Pasen, pasen, pasen y vean

Maxi Olariaga LA MARAÑA

BARBANZA

MATALOBOS

09 oct 2016 . Actualizado a las 05:00 h.

Algo así debió decirnos el ángel que nos dio el último empujón para abrazar la luz del mundo. Pasen, pasen y vean. Así fue como deslizándonos por un tobogán iluminado por una templadísima luz púrpura nos precipitamos en unas manos de acetato bañadas en sangre. Apenas tuvimos tiempo de apreciar el dolor que nos produjo la rotura de amarras con el buque nodriza ni el nudo que como un sello impregnado de lacre, cerró para siempre nuestro vientre a la comunicación confiada que procedía del arcano más oculto del cuerpo de nuestra madre. Una luz cegadora, un grito desnudo y un llanto de fuente traída de un cometa errante, completaron el rito millones de veces cincelado en las ásperas paredes de la historia del mundo.

Pasen, pasen, pasen y vean, nos repetía el ángel mientras dormíamos chupeteando un artilugio que distraía el hambre y nos enseñaba inconscientemente a manejar el arma que habría de ser más tarde nuestra dentadura.
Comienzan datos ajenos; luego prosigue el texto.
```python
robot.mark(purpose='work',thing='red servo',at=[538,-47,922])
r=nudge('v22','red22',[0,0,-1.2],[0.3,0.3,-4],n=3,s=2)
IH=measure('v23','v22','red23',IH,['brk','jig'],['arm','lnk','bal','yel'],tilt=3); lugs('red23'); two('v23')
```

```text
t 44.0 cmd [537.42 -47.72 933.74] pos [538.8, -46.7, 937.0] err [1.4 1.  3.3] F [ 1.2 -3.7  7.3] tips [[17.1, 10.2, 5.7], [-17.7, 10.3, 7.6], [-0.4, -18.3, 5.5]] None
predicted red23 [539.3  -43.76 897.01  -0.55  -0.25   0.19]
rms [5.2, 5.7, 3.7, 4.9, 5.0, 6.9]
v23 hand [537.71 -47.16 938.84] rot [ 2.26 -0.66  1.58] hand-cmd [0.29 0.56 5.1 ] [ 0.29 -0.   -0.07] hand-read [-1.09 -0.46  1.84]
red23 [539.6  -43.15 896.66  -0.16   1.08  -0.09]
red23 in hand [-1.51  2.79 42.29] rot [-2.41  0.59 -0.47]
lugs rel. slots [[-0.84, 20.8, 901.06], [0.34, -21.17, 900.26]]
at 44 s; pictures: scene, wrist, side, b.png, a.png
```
Así lo decía Miguel Hernández en sus Nanas de la Cebolla: «Frontera de los besos/ serán mañana,/ cuando en la dentadura/ sientas un arma./Sientas un fuego/ correr dientes abajo/ buscando el centro». Y mientras el ángel nos animaba a entrar en el circo y a descubrir los desengaños y los besos que se agitaban en el aire nuevo tras el telón, dormíamos y nos alimentábamos para fortalecer nuestra armadura de huesos milenarios.

Pasen, pasen, pasen y vean repetía el ángel como una jaculatoria y los bebés venían y vienen al mundo por miles abandonando el reino de la nada con chocolate y fresas, dejando atrás el hermosísimo y fértil valle en el que pasábamos las horas jugando al escondite y balanceándonos en un seguro y florido columpio colgado de un atardecer perpetuo. Pero se extinguió la luz feliz de aquel mundo prodigioso y de un modo inesperado fuimos expulsados del jardín y enviados al este del Edén. Ahora y aquí, extraviados e infelices, vagamos entre las ruinas y el escombro de los corazones que nos han precedido buscando el camino de vuelta.
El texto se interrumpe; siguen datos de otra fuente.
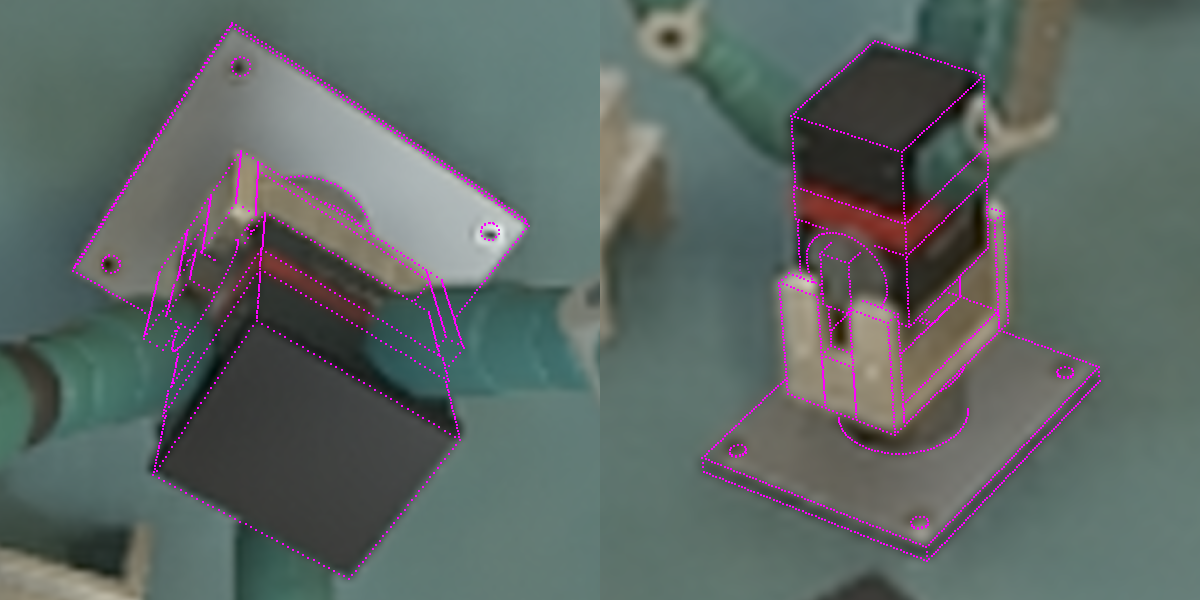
Tal vez sigamos sin darnos cuenta de que, desde que nacimos, no hacemos otra cosa que buscar la ruta segura que nos devuelva al vientre amado, a aquella selva mágica abarrotada de pájaros traviesos y serpientes bondadosas que jugaban con nosotros al gua y al trompo. Miguel Hernández lo sabía y por eso ponía en boca de las madres la canción de la esperanza: «Vuela niño en la doble/ luna del pecho;/ él triste de cebolla,/ tú, satisfecho./ No te derrumbes./ No sepas lo que pasa/ ni lo que ocurre».
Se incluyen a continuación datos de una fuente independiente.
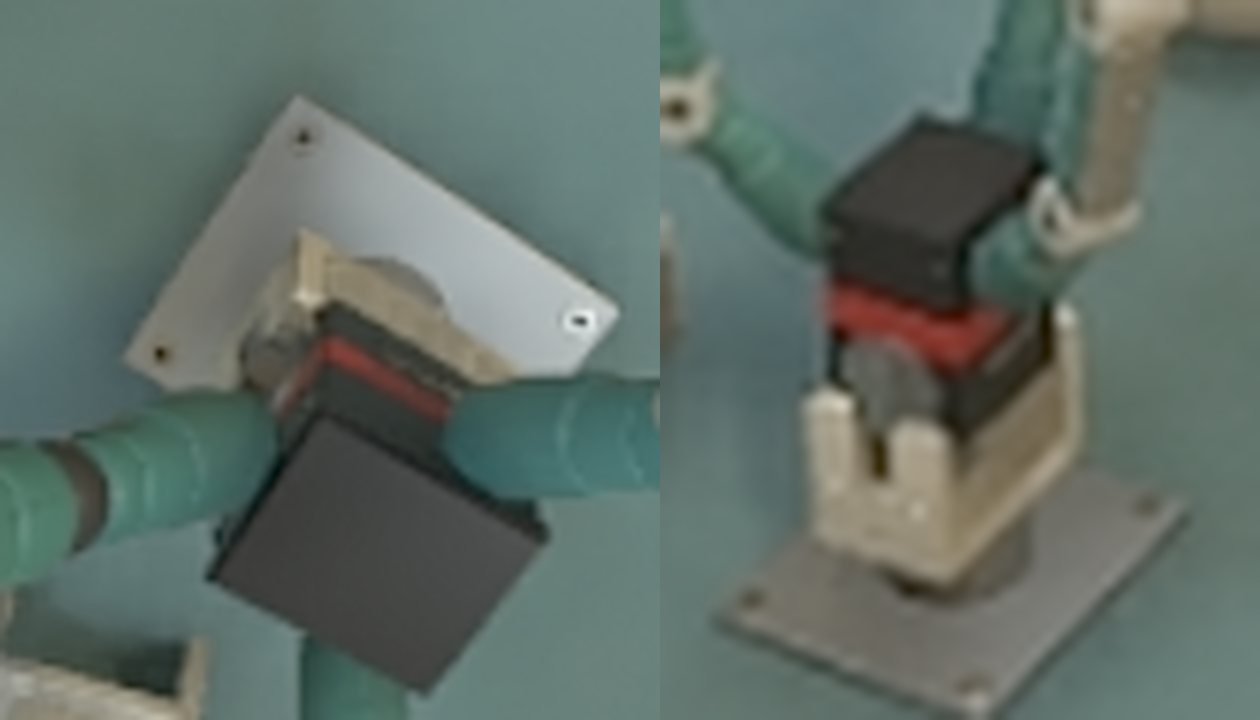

El ángel que nos invitó a pasar y a adentrarnos en el escenario tras el que Barriga Verde le sacudía al Diablo con saña, no nos advirtió de que, más allá del país de los pasteles y de los pirulís de La Habana que se comen sin gana, estaba el Hombre Lobo esperando y que alguna tarde habría de alcanzarnos. No nos advirtió de que la libertad era una quimera y de que no seríamos más que un número que se daría de alta y de baja en el Gran Diario Contable del Oficinista Supremo. No nos reveló el ángel que jamás encontraríamos el camino de vuelta al vientre de nuestra madre sino que la tierra, la mar y el fuego, serían nuestra última residencia. Aún así no desespero. Leo al poeta: «Siempre en la cuna,/ defendiendo la risa/ pluma por pluma».